■日本もすてたものじゃない
Q:
島村さんは、イタリアを中心に海外のさまざまな食を取材されていますが、最近の関心事は何ですか。
島村:
日本もちっともすてたものではないということ。すごく多様だし、(地方で)まるで違う。外海の漁師とリアスの漁師との性格も違うし、九州や山形、岩手など、かつては不便と言われた所に一人で何でも作ってしまう「すごい」人がいるし…、
一種、自然の達人ですよね。就労人口に入らないおばあさんたちも、地域で直売所などができたときには、一番貢献するスターなのね。
私は、イタリアに20年行き来をし、いわば専門性の高さからずっと食べてこれているわけで、イタリアから離れると、経済的にはきついんだけど、それでもはまらずにいられないのは、国内の頑張っている地域や食の話はどうしても夢中になる。例えば、日本で使われている飼料のほとんどはアメリカから輸入している。
するとアメリカは日本をコントロールしようと思えば、できちゃう。「日本には輸出しないよ」となったら、日本の農業、畜産はやっていけません。黒毛和牛なんてもちろん途絶える、そのシステムの中に入っているから。
ところが輸入飼料ゼロで頑張っている人がいます。コストは合わないけど、それが(牛にとって)健康で自然だろうと。
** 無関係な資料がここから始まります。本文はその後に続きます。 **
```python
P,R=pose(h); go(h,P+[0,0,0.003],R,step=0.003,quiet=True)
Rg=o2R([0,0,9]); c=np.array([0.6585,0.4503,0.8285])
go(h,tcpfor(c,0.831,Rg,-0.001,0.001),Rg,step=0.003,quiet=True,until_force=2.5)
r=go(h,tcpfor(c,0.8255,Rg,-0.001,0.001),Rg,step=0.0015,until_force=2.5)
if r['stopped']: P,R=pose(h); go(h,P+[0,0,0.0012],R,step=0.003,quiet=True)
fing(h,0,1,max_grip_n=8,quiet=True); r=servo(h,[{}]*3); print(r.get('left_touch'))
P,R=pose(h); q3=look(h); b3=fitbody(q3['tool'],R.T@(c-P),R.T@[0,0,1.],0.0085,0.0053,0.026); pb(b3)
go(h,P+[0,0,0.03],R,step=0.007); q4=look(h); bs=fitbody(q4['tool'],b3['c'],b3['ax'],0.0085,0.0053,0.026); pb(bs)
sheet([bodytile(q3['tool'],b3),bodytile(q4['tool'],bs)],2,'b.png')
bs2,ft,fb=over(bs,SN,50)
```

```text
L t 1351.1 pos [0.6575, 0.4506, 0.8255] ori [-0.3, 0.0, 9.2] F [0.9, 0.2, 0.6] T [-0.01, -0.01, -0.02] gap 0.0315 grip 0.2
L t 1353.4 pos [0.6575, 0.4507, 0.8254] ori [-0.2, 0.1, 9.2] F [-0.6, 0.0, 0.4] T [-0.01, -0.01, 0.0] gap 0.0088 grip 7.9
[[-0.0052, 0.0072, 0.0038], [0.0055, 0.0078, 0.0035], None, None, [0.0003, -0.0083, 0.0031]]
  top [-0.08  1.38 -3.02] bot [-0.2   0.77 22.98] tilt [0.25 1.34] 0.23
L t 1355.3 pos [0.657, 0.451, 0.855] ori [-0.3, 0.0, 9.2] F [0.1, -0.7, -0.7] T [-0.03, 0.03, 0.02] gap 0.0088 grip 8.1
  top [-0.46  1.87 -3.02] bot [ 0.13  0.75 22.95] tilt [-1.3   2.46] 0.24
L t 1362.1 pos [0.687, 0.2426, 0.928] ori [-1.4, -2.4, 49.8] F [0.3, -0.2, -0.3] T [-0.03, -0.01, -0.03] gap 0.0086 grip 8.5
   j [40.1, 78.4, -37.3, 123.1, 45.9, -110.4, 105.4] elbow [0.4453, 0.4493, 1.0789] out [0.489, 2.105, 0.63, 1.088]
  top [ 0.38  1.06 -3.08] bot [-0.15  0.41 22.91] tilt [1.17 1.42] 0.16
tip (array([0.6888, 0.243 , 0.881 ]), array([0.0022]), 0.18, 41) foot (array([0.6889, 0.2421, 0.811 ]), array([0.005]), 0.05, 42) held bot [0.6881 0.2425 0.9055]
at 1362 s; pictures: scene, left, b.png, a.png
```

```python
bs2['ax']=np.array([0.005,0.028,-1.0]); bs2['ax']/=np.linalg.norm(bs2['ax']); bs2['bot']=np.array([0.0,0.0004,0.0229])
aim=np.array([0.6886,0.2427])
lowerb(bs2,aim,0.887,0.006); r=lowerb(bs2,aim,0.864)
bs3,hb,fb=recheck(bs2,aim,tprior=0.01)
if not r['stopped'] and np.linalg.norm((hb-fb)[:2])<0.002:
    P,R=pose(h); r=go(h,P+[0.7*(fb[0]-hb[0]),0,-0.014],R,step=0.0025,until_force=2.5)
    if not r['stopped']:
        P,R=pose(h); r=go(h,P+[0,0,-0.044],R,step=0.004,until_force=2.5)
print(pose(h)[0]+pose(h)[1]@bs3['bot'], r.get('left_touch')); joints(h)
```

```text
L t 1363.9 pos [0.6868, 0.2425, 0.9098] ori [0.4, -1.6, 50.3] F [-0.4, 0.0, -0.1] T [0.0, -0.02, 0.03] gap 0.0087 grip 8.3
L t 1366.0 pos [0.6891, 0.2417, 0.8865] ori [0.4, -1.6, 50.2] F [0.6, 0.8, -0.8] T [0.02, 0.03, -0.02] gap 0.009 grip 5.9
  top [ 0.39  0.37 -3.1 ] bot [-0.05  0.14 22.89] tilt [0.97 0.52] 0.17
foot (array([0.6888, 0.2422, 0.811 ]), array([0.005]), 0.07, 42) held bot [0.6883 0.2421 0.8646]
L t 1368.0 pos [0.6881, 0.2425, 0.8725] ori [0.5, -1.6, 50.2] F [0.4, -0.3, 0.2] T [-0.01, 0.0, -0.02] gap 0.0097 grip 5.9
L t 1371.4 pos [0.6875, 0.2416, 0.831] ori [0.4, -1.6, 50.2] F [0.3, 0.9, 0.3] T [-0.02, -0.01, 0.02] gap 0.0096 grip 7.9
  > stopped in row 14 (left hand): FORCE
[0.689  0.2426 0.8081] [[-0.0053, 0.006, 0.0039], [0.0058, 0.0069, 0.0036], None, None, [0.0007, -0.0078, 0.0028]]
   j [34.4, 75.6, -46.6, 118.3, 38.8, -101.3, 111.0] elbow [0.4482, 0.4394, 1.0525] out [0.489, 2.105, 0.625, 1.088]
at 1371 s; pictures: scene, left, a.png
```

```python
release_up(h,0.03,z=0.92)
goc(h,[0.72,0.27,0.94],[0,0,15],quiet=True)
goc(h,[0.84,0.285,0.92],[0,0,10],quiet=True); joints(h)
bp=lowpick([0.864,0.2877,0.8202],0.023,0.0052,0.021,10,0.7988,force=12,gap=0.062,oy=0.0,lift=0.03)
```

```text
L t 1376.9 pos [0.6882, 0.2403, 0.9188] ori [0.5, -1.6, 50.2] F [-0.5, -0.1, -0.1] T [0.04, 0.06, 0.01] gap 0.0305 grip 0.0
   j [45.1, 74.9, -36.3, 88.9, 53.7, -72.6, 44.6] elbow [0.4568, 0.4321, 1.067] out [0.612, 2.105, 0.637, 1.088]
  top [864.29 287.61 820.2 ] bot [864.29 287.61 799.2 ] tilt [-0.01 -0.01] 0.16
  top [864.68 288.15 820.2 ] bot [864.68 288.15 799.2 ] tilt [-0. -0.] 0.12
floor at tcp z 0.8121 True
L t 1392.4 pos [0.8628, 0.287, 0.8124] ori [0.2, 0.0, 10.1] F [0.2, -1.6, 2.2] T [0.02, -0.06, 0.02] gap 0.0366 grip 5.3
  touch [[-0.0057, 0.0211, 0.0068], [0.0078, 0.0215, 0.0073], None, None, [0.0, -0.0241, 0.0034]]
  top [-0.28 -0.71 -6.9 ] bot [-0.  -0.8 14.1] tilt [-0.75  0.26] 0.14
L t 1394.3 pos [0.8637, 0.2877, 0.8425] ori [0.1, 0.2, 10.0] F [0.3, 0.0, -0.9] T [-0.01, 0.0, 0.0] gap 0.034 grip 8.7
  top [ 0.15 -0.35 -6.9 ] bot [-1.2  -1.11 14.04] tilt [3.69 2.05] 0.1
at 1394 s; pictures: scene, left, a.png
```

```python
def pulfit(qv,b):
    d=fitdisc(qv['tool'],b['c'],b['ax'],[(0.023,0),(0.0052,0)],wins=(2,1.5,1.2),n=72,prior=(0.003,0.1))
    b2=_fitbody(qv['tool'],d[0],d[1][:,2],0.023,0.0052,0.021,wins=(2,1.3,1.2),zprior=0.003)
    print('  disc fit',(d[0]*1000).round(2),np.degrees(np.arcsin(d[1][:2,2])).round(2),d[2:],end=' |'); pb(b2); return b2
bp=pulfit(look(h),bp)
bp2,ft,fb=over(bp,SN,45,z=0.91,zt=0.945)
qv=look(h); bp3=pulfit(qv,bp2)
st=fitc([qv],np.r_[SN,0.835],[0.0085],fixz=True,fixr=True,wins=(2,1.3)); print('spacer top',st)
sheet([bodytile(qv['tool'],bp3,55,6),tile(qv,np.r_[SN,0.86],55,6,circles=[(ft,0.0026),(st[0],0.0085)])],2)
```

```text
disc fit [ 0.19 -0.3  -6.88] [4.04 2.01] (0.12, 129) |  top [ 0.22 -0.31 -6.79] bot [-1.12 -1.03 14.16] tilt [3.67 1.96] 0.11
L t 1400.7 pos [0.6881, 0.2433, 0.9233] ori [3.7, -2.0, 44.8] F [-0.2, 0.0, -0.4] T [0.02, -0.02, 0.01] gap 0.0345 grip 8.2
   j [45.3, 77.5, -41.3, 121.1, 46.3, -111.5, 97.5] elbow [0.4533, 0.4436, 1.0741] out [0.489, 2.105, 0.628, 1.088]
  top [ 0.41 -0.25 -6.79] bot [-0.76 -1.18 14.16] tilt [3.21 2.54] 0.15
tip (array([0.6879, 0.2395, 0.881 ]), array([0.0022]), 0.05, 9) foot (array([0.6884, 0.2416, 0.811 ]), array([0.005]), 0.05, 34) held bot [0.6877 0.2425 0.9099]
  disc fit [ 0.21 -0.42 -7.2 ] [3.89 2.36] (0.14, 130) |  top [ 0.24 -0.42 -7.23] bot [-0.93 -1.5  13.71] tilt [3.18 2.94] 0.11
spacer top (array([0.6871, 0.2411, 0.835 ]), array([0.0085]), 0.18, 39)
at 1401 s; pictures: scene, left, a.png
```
大多数に反旗を翻してやってきた人がいる。だから日本もすてたものじゃない、と思う。
そういう人に会うことが、今、結構、生き甲斐。すごく元気になる。
ほんと、そこの牛も元気なの。狭いところで飼われている牛は動かないから、爪がこんな(つぼめたような)形になっている。ところが放牧されている牛は、(大地を)踏ん張るから、爪がガシッと開いて力強い。
それにストレスを感じていないからか人に寄ってくるの。
こういう人や現場を皆さんにも見てほしい。自分で農業やっている人は、もちろんその先をいって実践しているわけだけど、スローフードがこんなに広まってきた核、根っこの部分が、(現場を見ると)ピンとくると思うんですよね。
言葉や理屈じゃなくて、「そういう人を応援しないでか」と、ね。消費者ができること。
食べておいしい、というだけではなく、良い食品を知って食べることで幾ばくかの還元ができるでしょ。
■得意料理は、エゾシカのグラーシュ
Q:
以前、島村さんにご自宅でエゾシカをご馳走すると誘われたことがありました。「エゾシカ!?」と思ったのですが、そこで興味が沸いたのが、島村さんの得意料理。どんな料理を作られますか。
島村:
エゾシカのグラーシュも結構、得意ですよ。
でも、それはオーストリア料理で、むしろ(ロシア人の)旦那のほうが、上手かな。
肉に親しんでいる年数が違うし、DNAが違うから。
私がまともに料理を作り始めたきっかけは、イタリアに行って、お金もないのに取材してお礼をしなきゃいけない、と思っても、お土産をいつも持っていくわけにいかないし。そこで、日本料理とか東洋のご飯を作れば、向こうの人は喜んでくれると思って、いろいろ作り始めたことなのね。例えば、もともとは宮廷料理だけど韓国料理の九節板(クジョルバン)。
お皿の上にニンジン、キュウリ、煮あわび、牛肉などいろんな具を細切りにして長さなんかも揃えないで大雑把に並べ、真ん中に小麦粉でクレープ状に焼いたものを置く。そのクレープ状のものにそれらの具を巻いてコチュジャンなどをつけて食べます。白人にも食べやすいし、ちょっとエキゾチック。本格的にはかなり高価なものだから、大衆化されてますけどね。
あとは、大衆化された参鶏湯(サンゲタン)とか(笑い)…。